Совсем рядом вырастает массивное туловище Исакия, с его золотистым куполом, кажется, ловящим каждой своей частицей лучики заходящего солнца. За ним — заметенная снегом Сенатская с памятником основателю города, а дальше только Нева бездонная и льдом скованная.
Такого неба, как в Петербурге, нигде нет.
С его невероятной палитрой красок, смешивающимися глубокими и нежными тонами. Оно было точно холст, на который каждый раз проливались самые различные цветовые пятна, смешиваясь и создавая захватывающую картину. Сейчас абсолютно все пространство над их головами покрыто было невероятным оранжево-желтым насыщенным оттенком, наслоенным точно на темный синий фон, проглядывающийся кое-где. Красными бликами на поверхности облаков играли последние светлые лучики, тянущиеся из-за зданий Университетской набережной. И совершенно фантастически смотрелись при всем этом серые разводы, обрамляющие алые мазки, разбросанные по всему небосводу.
Петербург серым бывает, верно.
И почему-то эта сторона часто выигрывает у совершенно невообразимых оттенков, окрашивающих все небо в ясные дни.

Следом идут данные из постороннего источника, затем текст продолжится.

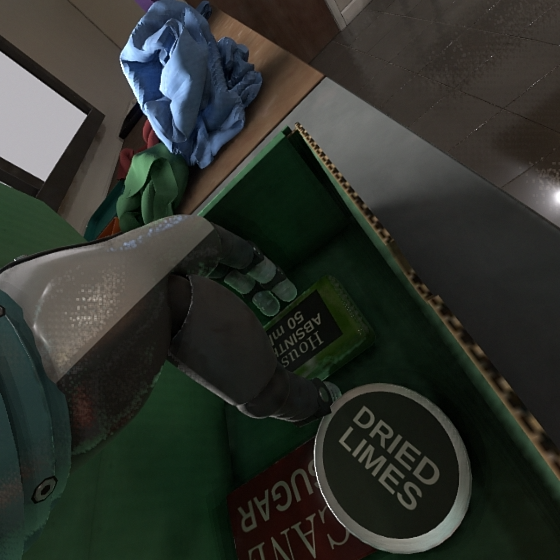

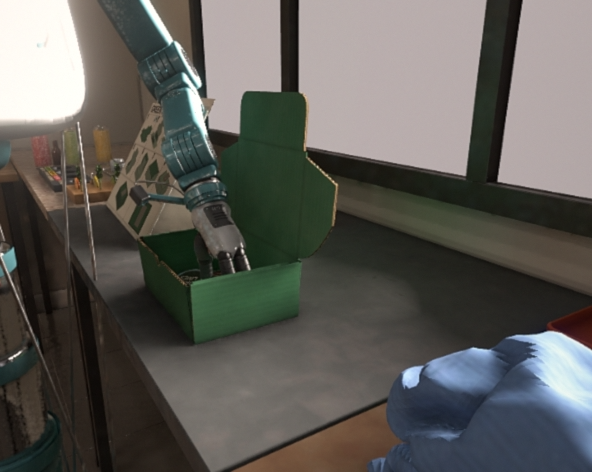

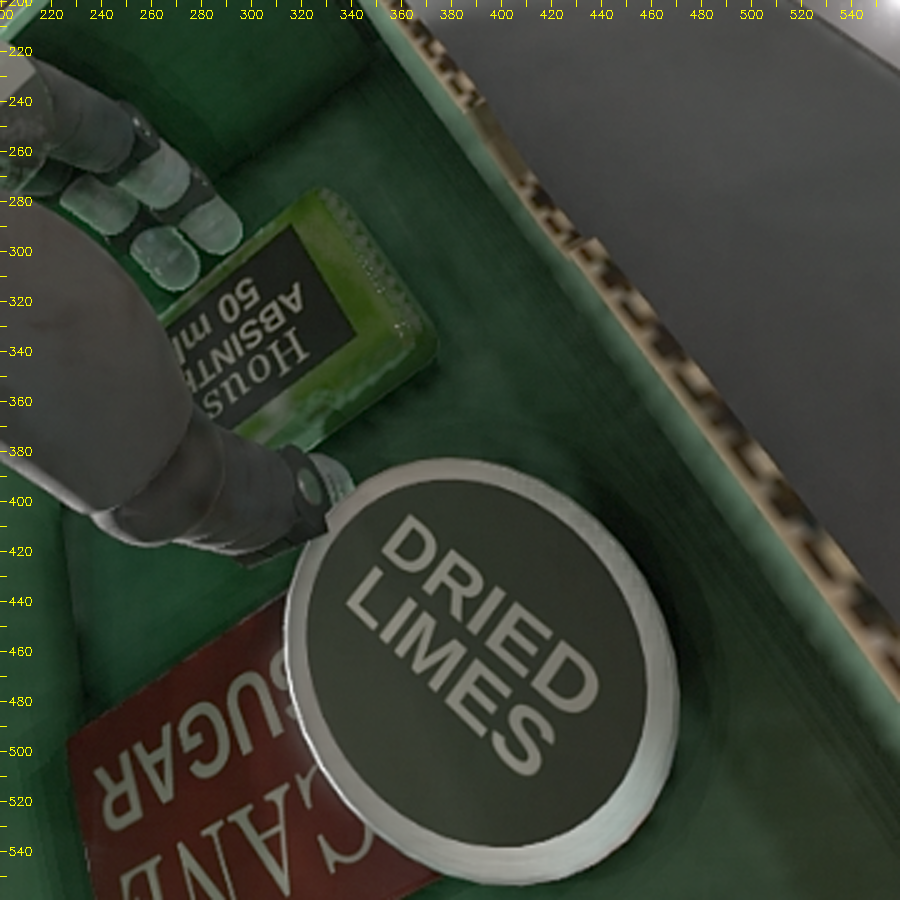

Неужели подобное приесться может так просто и не вызывать более никакого восхищения?
Кондратий не отрывает завороженного взгляда от представшего, чарующего красотой своей дивной вида, а Трубецкой — от своего поэта.
Любовь не обязательно физической быть должна; часто случается так, что ментальная крепче стократно. Потому литератор события и не торопил — успеется еще. Самые важные стихи для частого своего гостя он писал, а значит несколько шагов уже было сделано. Главное сейчас — не упустить имеющееся, прочувствовать его до последней капли, до хриплого вздоха и блеска в широко распахнутых глазах.
Любовь — это не только поцелуи, касания и какофония звуков.
У обоих на плечах только незастегнутые пальто, но ветер уже не кажется таким морозным и свирепым — наблюдаемое чудо дух захватывает, заставляя забыть совершенно обо всем. Рылеев выдыхает белое облачко пара, опуская голову на Сережино плечо, и взгляда не отрывает от Исакия, Сенатской и Адмиралтейства, у которого Бестужева уже нет.
Сейчас это была только их вечность.
Любовь — это красное полусладкое в заиндевевшем бокале, огненный закат над Северной Венецией и теплота его тела, чувствующаяся сквозь водолазку.
Телефон, благополучно оставленный журналистом в квартире, оповещает владельца о нескольких непрочитанных от мальчишки.
Но тот не обнаружит эти сообщения еще несколько часов.